Kristen's Kitchen: A Week of Recipes, Monday

I've found that the best way to be successful at following through with cooking meals on a daily(ish) basis is to sit down one day a week and come up with the menu for the rest of the week.  I've found about 5 or 6 recipes and will share them with you over the next few days with some pictures and feedback. 

Tonight I made Mushroom Pork Tenderloin and Bruschetta Fresca with a Blackberry Beer Cocktail.  Enjoy!

Mushroom Pork Tenderloin Recipe
Ingredients:
-2 pork tenderloins (about 2 lbs)
-1/4 cup mayonnaise
-1 (1 oz) packet onion soup mix
-2 teaspoons minced garlic
-8 oz pre-sliced baby portabellas
-1 tablespoon quick-mixing flour
-1/2 cup milk

PREP:
-Slice tenderloins diagonally into about twelve 1/2-inch-thick slices

STEPS:
1. Combine mayo, dry soup mix, and garlic in large bowl
2. Preheat large saute pan on medium-high heat 2-3 minutes.  Stir pork slices and mushrooms into soup mixture; plan in pan.  Cook 2-3 minutes on each side or until browned.
3. Stir in flour; cook 1-2 more minutes.  Stir in milk and reduce heat to low; cook 4-6 minutes or until sauce thickens and pork is 160 degrees F (for medium).  Serve.

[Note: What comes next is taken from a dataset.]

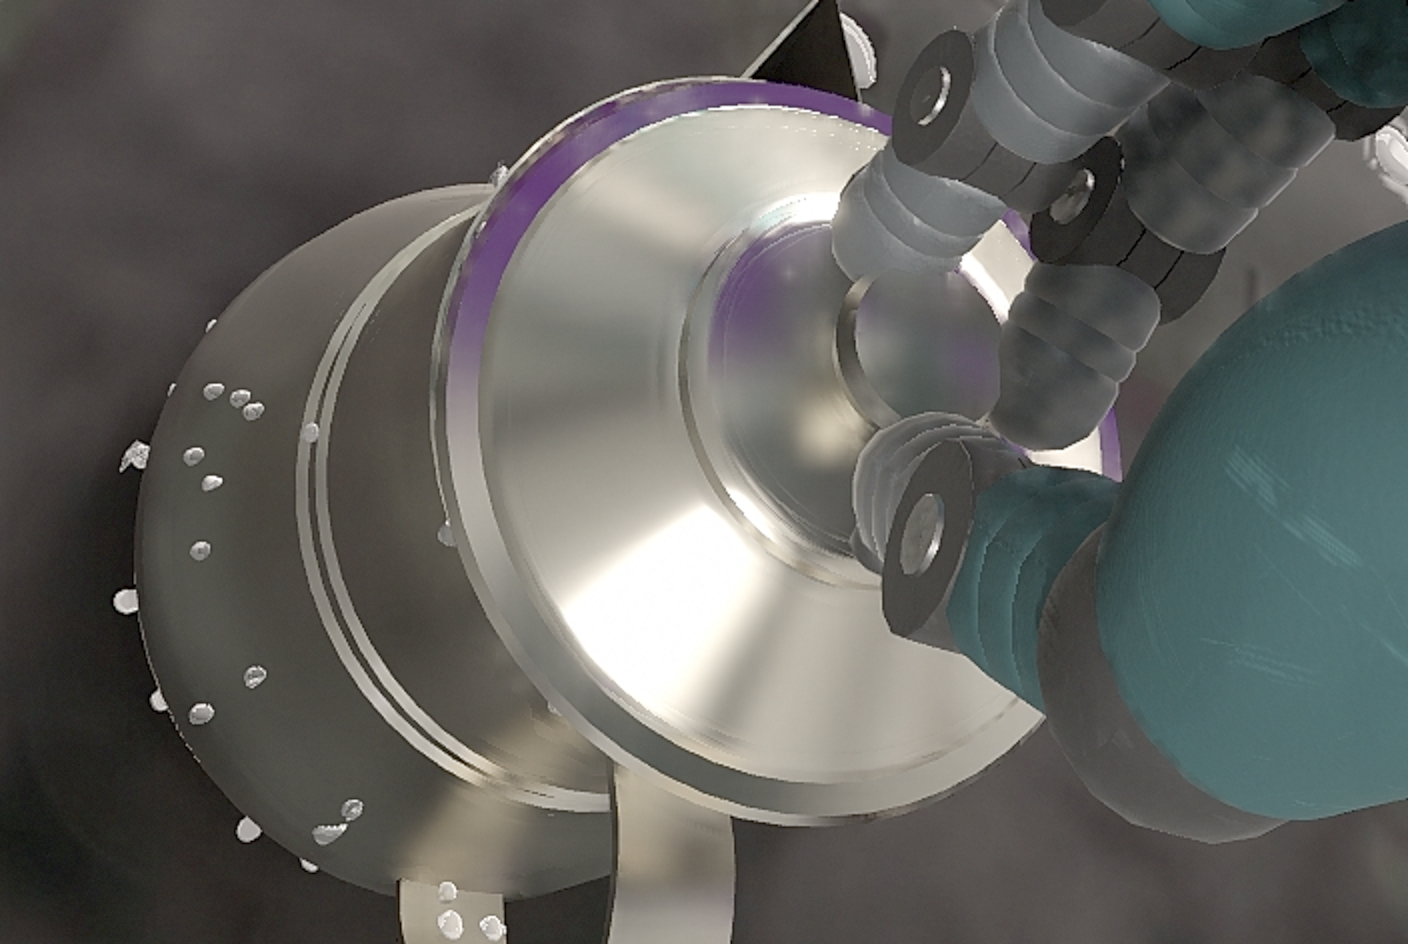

Super quick and easy.  If I were to do this again, I would serve the pork over a bed of angel hair pasta or rice.  I'd also maybe add a salad or corn or baked potato. 
Doesn't look too great but it was really tasty.
Bruschetta Fresca Recipe
Ingredients:
-1 bakery baguette
-8 oz fresh mozzarella (no cheese in above pictures because i can't have it)
-4-6 fresh basil leaves
-2 teaspoons minced garlic
-1 tablespoon balsamic vinegar
-2 tablespoons extra-virgin olive oil
-1 1/2 cups pre-diced fresh tomatoes
-1 teaspoon seasoned salt
-1/4 teaspoon pepper

PREP:
-Place oven rack 6 inches from heat source; then preheat on broil.
-Slice bread into 1/2-inch-thick slices; place on baking sheet.
-Cut cheese into small, bite-size pieces.
-Slice basil into thin strips.

STEPS:
1. Combine in medium bowl, garlic, vinegar, and olive oil.  Stir in cheese, tomatoes, seasoned salt, and pepper.
2. Broil bread 1 minute on each side until lightly toasted. (Watch closely to prevent over-browning.) Top with tomato mixture; sprinkle with basil and serve.


Blackberry Beer Cocktail (YUM)

Some may know this drink as a "Pink Panty Dropper" but it's a tad bit different.

Ingredients:
-4 bottles (12 oz each) beer, chilled (I used Coors Light)
-1 can (12 oz) frozen raspberry lemonade concentrate, thawed (store didn't have this, so we used pink lemonade)
-3/4 cup fresh or frozen blackberries, thawed
-1/2 cup vodka
-Ice cubes
-Lemon slices

STEPS:
-Combine beer, lemonade concentrate, blackberries and vodka in a large pitcher.  Serve over ice and garnish with lemon slices.

SOOOOO good and doesn't taste like beer or vodka at all.  Has the perfect carbonation and sweetness.  Perfect summer drink.
And there you have it. Monday's meal.  Just in time for me to prep and start dinner for tonight.  Back to update tomorrow!